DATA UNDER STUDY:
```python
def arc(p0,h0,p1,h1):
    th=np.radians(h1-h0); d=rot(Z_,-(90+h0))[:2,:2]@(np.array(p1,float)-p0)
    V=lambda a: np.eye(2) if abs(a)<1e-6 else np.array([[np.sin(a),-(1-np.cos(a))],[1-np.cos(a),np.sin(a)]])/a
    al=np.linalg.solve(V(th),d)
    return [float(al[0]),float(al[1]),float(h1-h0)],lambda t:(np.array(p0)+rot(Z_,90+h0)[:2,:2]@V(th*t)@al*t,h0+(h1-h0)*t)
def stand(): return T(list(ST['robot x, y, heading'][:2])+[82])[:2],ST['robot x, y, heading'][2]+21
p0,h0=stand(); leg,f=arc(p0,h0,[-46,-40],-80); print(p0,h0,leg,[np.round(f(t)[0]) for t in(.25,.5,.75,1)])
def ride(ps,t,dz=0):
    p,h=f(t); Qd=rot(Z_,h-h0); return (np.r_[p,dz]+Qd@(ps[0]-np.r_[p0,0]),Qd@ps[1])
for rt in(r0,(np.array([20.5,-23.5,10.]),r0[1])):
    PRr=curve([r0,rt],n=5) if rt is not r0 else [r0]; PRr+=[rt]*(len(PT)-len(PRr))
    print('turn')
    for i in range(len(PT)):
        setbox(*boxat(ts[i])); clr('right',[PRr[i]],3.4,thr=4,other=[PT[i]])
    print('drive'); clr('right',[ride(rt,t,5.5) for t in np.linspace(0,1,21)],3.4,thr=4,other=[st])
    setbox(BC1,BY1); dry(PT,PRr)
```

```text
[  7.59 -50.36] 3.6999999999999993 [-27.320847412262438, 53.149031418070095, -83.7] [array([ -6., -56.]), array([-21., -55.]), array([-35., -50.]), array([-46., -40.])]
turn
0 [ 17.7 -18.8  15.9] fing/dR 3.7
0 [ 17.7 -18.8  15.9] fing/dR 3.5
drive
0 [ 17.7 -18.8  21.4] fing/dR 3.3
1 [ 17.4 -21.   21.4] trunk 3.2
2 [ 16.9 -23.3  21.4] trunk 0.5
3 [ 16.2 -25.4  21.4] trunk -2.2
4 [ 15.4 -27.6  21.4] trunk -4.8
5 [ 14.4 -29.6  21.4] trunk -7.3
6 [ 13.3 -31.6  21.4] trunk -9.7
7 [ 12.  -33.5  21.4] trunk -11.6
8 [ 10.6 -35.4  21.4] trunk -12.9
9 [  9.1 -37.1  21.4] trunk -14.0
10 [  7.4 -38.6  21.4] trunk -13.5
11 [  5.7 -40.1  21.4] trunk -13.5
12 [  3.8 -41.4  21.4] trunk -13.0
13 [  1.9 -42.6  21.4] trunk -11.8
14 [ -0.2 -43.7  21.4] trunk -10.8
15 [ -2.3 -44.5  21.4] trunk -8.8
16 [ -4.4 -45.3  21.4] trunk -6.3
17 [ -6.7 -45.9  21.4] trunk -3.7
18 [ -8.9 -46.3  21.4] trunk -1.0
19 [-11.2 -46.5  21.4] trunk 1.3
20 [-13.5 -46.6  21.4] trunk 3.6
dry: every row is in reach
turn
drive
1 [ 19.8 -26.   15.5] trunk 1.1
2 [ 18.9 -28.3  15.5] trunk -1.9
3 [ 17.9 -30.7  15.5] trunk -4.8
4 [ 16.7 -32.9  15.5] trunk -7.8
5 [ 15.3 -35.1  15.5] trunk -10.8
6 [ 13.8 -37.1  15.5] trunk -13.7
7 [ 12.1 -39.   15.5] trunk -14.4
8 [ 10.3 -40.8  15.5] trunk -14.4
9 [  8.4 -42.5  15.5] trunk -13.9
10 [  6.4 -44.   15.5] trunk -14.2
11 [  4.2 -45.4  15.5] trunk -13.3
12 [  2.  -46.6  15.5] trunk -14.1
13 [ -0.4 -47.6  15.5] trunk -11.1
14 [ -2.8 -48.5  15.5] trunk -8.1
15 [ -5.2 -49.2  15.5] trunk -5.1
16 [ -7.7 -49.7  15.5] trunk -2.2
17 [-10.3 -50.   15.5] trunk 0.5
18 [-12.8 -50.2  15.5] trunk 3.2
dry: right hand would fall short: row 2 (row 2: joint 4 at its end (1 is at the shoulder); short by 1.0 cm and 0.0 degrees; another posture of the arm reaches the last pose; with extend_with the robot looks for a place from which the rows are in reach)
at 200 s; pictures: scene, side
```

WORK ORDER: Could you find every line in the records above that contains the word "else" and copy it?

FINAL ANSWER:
    V=lambda a: np.eye(2) if abs(a)<1e-6 else np.array([[np.sin(a),-(1-np.cos(a))],[1-np.cos(a),np.sin(a)]])/a
    PRr=curve([r0,rt],n=5) if rt is not r0 else [r0]; PRr+=[rt]*(len(PT)-len(PRr))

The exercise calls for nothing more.